‘Sailbot’ to brave solo Atlantic crossing

Local student involved in robotics project that will see an unmanned sailboat attempt a trans-Atlantic crossing.

Neil Dobie, a fourth year mechanical engineering student at UBC, worked primarily on the physical hull and structure of the sailbot.

Neil Dobie, a fourth year mechanical engineering student at UBC, worked primarily on the physical hull and structure of the sailbot.

Sailing across the Atlantic Ocean isn’t a relatively big deal nowadays ever since Christopher Columbus first did it in 1492.

However, a team of UBC students are hoping to make history again with a transatlantic crossing by boat, this time with a unique twist.

This transatlantic crossing will be by an unmanned and autonomous robotic ‘sailbot’.

And if all goes to plan, a Cranbrook native will be in on that history-making event.

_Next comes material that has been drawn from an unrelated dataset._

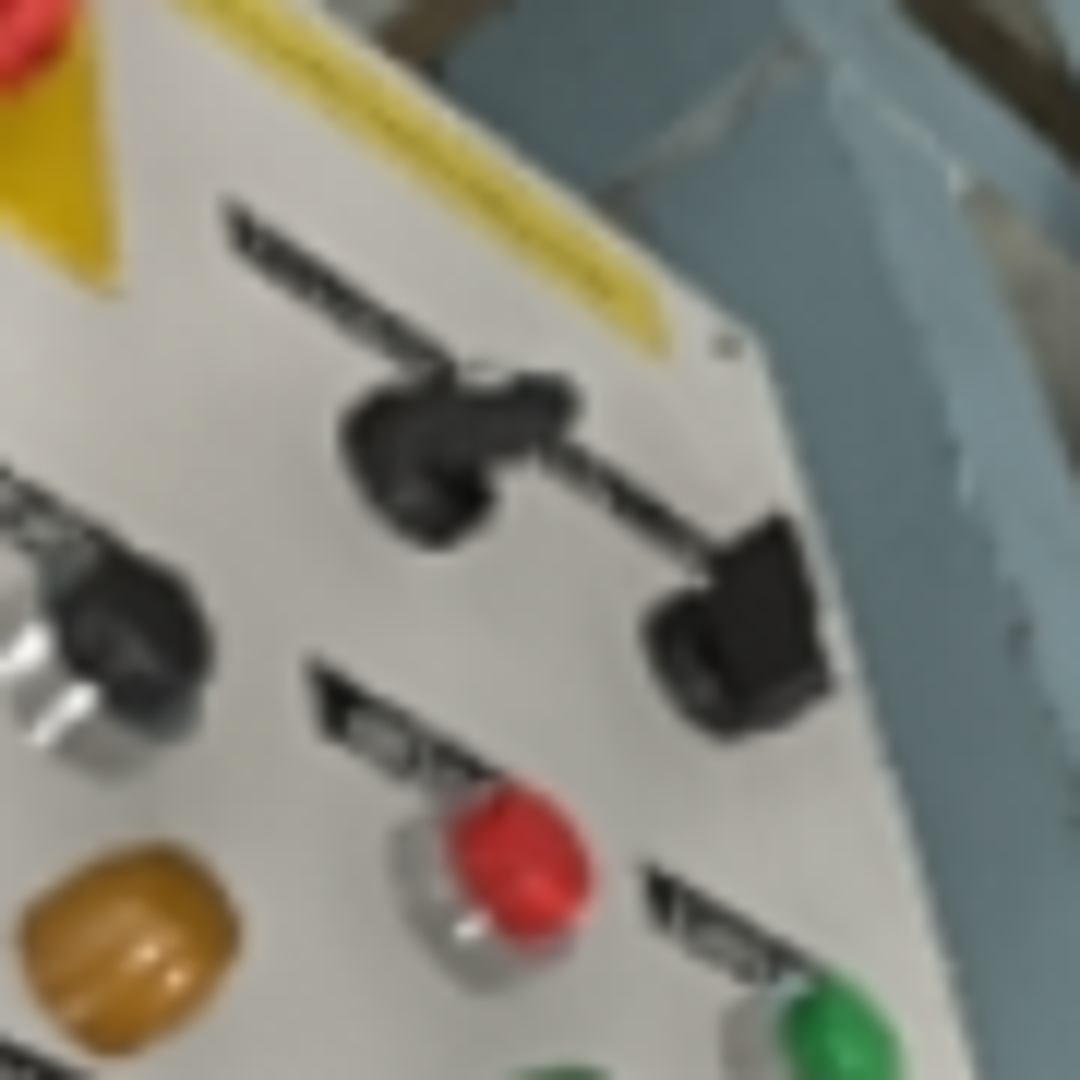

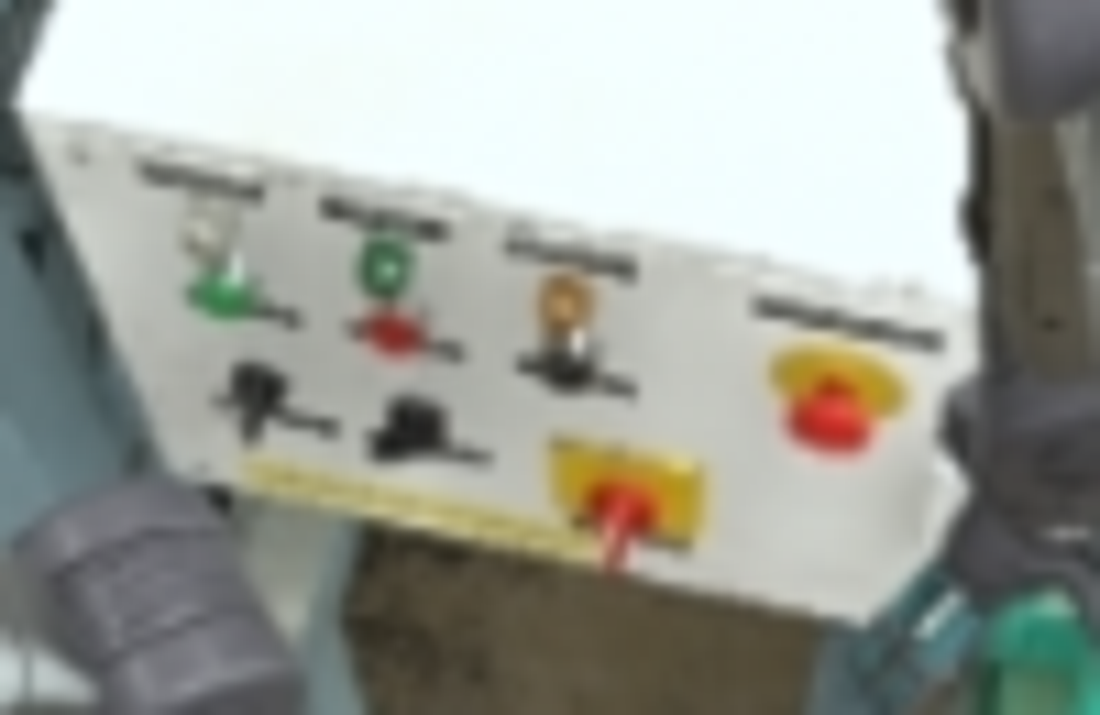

Neil Dobie, a fourth-year mechanical engineering student, has been involved with the project since the idea was conceived.

Initially, Dobie and four other students got together to resurrect the sailbot program, which had been defunct for a few years. In 2011, the group began building small sailbots and entering them into regattas around North America.

And their vessel started winning.

“After we went and did everything we could do with this regatta, we went, ‘Well, what’s next? There was this thing called the he Microtransat Challenge, and that’s where you cross the Atlantic Ocean autonomously and we said, ‘Well, lets do it’,” Dobie said.

With the team growing to 70 members, the race is on to get their newest craft field-tested in time for a transatlantic attempt in August, where they will launch from Newfoundland.

It’s not the first crack at a transatlantic crossing with a robotic sailboat; other European groups have tried, and the U.S. Navy recently made an attempt.

However all have failed because of weather challenges, or collisions with ocean debris and a myriad of other reasons. One boat was even stolen during it’s attempted run.

For the last four years, the UBC team cleaned up at a few sailbot regattas around North America. They won an event in their backyard in Vancouver, taking the crown away from the U.S. Naval Academy, and cleaned up with a perfect score at another event in Boston.

Dobie’s main responsibility includes overseeing construction of the physical boat itself, such as the hull, the keel, rudder and the sails.

“I’ve been involved in a couple of the design tasks—the rudder and the keel and I’ve been mostly managing the construction side so back from day one over a year ago when we started construction in January last year, I’ve been involved in every step of the process until now,” Dobie said.

After taking lessons learned from the racing events, the team began planning for a transatlantic run and troubleshooting the expected challenges.

The racing boats were just over 2 metres long, but the trans-atlantic vessel is bigger at 5.5 metres.

“In the trans-atlantic boat, we have to be able to handle anything that the Atlantic throws at us,” said Dobie, “so it’s 5.5 metres in overall length, but the water line is only four metres so at the very front where the bow is, there is a 1.5 metre of the boat out of the water, to make sure you can ride over waves and stay afloat when heavy winds are pushing you down. It can also deflect anything that you’re going to hit.

“It’s designed more being like halfway between building a tank and a race boat because you want to be able to go fast because the less time you have out there, the less chance you have of sinking but at the same time you need to be very strong to withstand the Atlantic which has up to seven or eight metre swells and 60-knot winds.”

The team is planning to take it out to the west side of Vancouver Island next week and test it out on open water. The electronics package includes important components such as GPS, AIS, computers, sensors, sat uplink and solar panels.

“The plan is to have an infrared camera on the front of the boat that’s going to be looking out as we’re going that is going to take pictures and will analyze that on the completely on the boat itself, doing it all on it’s own,” Dobie said.

“We’ve done some preliminary tests and it’s working out pretty well.”